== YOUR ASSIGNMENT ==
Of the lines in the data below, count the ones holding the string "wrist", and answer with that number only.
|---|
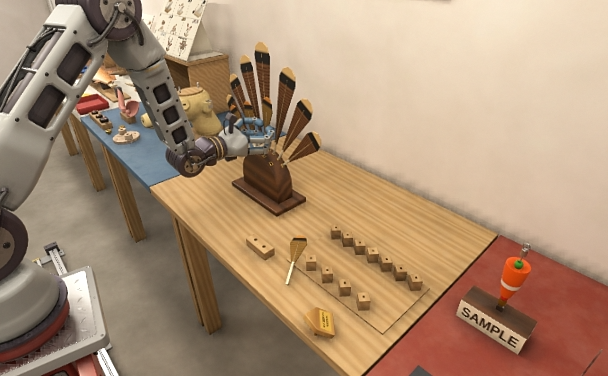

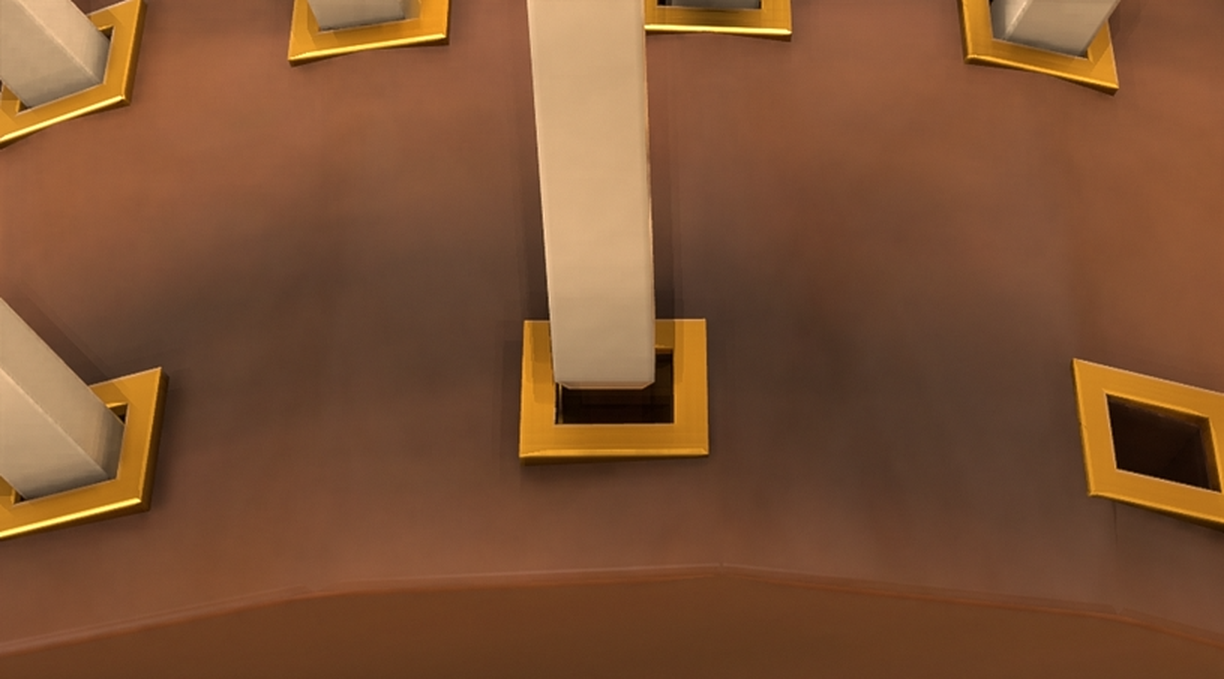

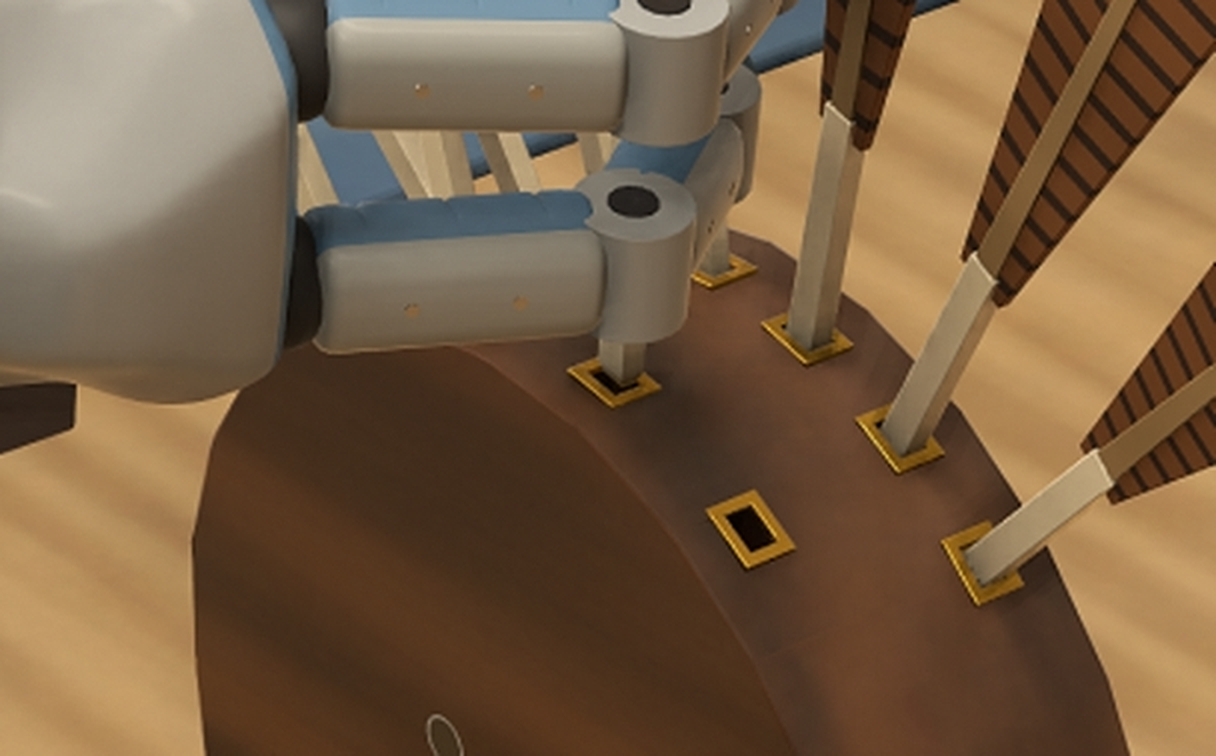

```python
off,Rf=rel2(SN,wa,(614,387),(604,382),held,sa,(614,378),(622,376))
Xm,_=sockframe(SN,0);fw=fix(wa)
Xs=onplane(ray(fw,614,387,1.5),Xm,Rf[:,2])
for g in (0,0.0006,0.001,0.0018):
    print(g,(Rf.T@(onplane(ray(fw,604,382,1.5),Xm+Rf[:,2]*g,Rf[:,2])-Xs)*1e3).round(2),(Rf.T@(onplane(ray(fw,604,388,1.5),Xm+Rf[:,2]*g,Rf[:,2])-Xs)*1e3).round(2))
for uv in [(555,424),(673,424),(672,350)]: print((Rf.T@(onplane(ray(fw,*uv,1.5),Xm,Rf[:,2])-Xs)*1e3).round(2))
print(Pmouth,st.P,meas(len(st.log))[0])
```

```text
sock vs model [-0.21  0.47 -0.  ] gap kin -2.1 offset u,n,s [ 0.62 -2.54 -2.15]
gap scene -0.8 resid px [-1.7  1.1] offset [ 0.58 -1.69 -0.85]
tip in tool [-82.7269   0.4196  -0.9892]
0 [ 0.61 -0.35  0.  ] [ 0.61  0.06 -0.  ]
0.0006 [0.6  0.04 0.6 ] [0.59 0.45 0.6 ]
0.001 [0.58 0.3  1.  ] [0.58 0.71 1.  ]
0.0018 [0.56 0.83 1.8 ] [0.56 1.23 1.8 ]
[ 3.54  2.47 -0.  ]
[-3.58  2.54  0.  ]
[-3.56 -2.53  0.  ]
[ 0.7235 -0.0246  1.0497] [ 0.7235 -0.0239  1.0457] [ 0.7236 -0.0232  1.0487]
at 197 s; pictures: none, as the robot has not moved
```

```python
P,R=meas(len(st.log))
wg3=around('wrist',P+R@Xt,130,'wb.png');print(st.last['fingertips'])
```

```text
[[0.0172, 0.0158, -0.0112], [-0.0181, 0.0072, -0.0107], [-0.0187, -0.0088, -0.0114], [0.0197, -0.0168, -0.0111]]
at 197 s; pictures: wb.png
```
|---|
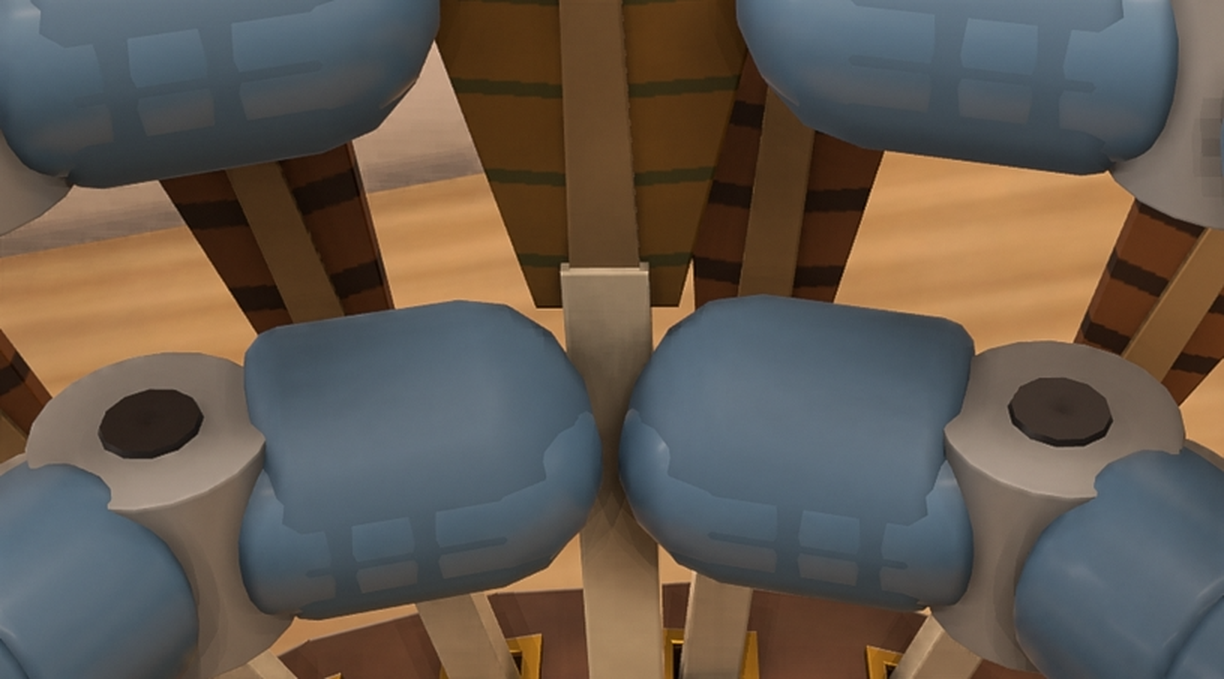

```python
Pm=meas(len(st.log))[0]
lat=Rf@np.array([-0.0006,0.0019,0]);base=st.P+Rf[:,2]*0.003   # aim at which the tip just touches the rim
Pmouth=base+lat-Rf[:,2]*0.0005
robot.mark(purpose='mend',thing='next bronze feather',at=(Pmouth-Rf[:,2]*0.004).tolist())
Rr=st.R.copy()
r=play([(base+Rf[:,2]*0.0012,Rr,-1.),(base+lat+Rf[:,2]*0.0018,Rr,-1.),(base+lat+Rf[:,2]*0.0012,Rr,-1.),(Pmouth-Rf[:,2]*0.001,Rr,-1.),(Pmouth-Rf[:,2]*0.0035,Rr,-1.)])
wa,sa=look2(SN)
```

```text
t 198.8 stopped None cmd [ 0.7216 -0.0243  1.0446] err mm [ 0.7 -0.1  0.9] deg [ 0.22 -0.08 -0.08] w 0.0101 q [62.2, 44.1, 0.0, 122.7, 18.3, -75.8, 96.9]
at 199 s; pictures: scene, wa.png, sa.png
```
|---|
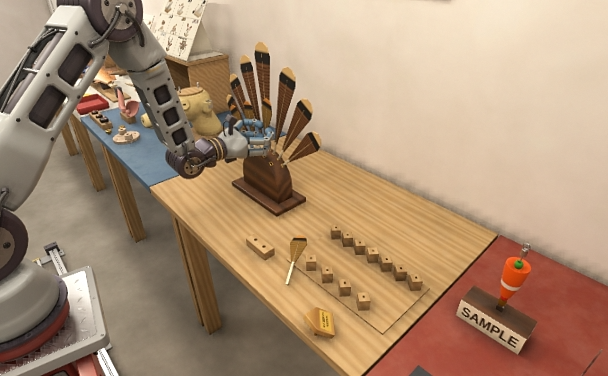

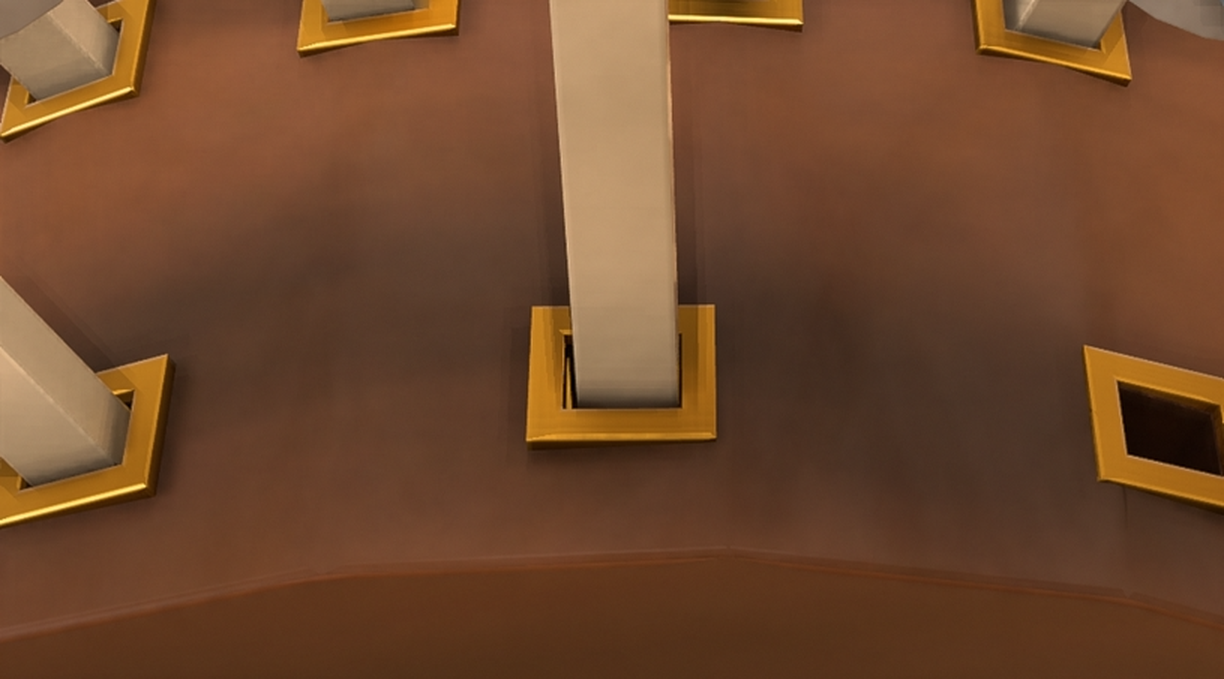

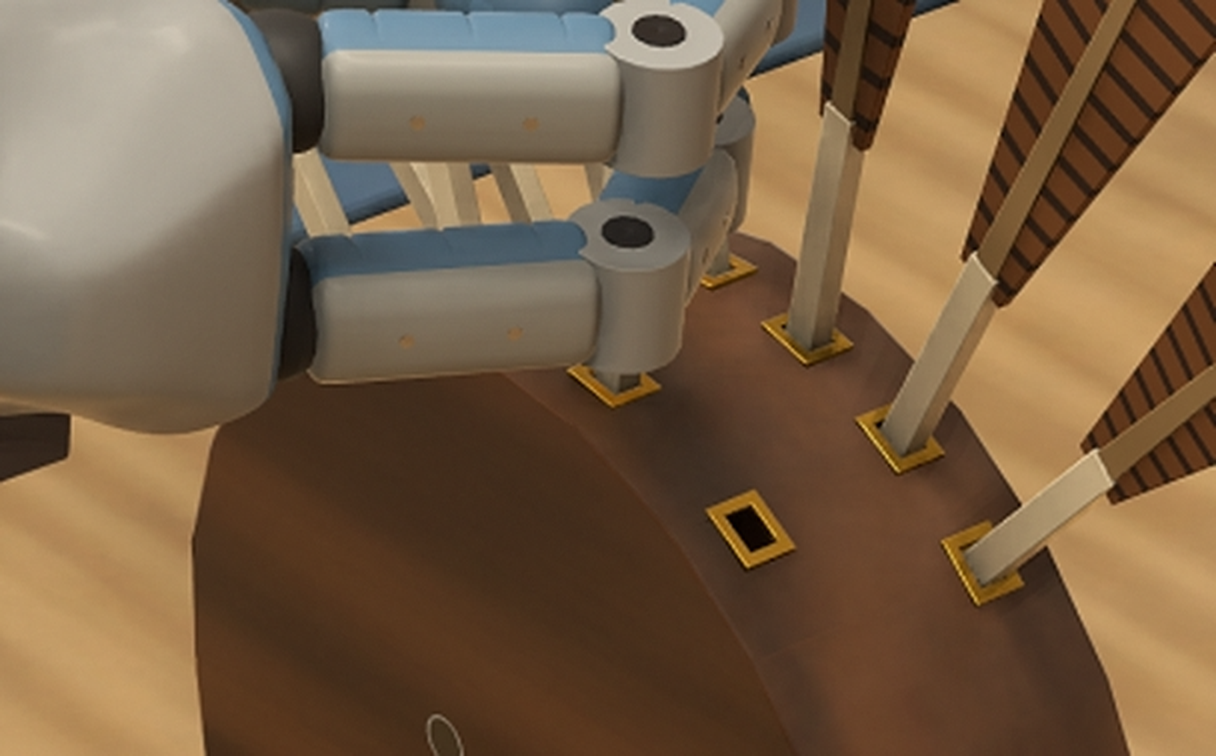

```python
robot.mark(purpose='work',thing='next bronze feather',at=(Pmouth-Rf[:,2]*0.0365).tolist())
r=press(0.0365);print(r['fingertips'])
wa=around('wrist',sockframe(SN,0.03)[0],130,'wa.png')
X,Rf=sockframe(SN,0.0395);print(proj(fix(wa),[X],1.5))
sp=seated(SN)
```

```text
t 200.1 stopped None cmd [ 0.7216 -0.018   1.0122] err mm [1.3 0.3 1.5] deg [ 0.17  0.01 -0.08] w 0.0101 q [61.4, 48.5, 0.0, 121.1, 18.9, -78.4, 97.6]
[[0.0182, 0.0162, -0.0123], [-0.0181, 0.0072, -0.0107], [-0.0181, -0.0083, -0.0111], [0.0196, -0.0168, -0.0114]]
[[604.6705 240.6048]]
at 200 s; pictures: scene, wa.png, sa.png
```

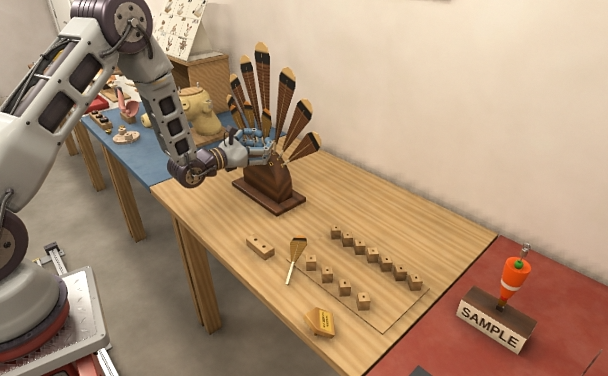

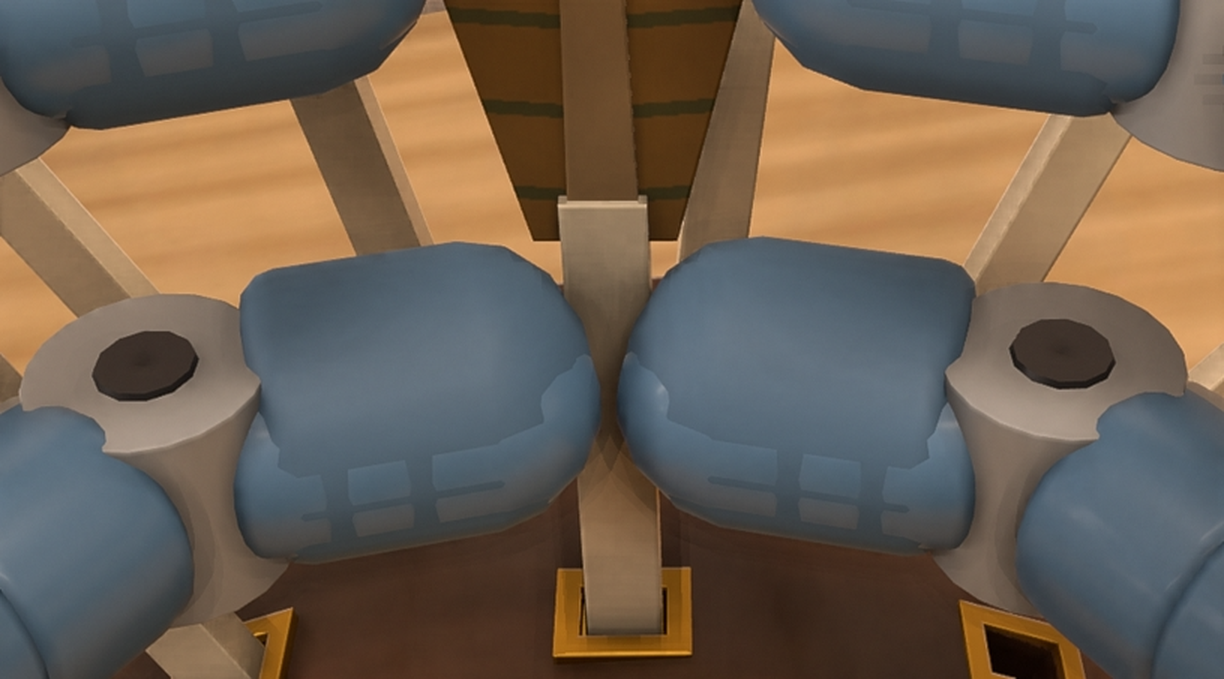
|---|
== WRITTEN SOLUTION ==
2